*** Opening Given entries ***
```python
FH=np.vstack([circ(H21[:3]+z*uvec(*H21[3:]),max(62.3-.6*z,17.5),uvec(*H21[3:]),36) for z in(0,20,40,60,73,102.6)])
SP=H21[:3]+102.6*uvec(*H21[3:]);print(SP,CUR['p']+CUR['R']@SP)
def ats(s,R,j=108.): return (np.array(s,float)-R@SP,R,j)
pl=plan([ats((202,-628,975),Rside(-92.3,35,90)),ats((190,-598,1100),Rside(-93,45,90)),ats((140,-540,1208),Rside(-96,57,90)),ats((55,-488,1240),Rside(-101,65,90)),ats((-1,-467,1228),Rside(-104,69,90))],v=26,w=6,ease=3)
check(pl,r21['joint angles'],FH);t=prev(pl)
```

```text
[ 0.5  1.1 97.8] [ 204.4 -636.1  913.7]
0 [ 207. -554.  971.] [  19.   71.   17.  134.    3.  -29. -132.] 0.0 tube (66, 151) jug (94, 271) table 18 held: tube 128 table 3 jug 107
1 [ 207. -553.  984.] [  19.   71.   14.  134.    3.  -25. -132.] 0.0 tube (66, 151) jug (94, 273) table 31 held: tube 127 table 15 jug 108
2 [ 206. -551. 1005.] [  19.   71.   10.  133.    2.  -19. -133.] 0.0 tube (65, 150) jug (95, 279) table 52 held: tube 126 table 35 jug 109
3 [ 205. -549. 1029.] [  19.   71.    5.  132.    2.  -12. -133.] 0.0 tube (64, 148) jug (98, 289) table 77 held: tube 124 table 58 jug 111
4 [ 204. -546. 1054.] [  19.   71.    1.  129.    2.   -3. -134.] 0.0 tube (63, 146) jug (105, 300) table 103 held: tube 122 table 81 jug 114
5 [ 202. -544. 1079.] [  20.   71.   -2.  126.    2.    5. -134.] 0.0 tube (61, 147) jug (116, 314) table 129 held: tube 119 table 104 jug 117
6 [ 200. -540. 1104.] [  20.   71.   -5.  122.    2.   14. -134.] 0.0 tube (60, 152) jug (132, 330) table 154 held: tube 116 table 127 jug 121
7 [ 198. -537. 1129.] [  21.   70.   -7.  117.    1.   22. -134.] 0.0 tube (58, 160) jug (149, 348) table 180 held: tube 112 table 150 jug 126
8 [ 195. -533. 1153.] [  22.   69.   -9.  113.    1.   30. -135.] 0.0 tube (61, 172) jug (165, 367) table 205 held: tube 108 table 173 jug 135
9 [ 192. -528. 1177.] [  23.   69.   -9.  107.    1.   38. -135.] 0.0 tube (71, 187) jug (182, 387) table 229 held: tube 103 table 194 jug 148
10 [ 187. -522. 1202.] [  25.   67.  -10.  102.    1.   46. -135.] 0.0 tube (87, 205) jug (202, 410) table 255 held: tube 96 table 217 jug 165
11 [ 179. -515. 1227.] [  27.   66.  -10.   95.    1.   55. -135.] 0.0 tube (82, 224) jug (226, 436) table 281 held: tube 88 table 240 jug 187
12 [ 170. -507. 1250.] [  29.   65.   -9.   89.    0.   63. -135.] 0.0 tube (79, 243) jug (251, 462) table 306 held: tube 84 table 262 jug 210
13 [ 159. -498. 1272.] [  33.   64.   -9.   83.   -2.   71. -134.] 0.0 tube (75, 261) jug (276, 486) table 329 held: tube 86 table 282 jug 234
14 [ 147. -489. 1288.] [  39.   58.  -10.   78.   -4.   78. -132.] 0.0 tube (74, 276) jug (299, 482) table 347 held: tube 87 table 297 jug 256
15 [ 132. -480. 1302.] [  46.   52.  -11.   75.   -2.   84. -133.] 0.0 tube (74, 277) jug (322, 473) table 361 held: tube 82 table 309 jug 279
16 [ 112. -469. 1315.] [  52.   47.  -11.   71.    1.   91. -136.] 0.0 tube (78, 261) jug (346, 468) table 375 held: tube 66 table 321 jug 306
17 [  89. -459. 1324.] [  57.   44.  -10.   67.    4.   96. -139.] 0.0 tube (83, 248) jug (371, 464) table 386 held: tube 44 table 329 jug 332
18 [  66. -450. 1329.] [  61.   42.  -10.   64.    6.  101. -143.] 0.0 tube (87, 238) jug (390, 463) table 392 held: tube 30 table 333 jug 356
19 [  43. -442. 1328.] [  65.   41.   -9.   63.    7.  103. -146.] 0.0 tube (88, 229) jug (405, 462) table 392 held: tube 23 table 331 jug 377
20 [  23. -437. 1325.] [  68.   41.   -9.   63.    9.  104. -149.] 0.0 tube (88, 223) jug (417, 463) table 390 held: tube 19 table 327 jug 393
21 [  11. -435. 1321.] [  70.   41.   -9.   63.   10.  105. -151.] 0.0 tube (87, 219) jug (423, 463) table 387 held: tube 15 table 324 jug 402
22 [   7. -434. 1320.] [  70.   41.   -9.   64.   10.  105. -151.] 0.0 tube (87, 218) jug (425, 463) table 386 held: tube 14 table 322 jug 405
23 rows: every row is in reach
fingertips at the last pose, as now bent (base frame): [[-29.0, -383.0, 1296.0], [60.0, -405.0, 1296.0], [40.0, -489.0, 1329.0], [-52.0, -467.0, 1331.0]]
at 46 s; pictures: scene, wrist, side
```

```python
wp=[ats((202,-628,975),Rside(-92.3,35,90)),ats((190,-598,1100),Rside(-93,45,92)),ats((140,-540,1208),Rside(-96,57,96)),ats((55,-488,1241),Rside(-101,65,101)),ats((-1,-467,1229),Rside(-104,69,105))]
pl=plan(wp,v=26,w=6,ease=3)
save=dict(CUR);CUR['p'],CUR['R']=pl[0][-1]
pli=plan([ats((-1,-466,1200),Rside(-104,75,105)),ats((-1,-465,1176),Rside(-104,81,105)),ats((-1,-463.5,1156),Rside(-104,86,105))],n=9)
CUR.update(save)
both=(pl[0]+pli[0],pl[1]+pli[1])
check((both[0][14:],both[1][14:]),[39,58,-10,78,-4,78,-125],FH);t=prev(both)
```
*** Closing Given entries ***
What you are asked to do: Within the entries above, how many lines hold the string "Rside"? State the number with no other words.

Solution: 3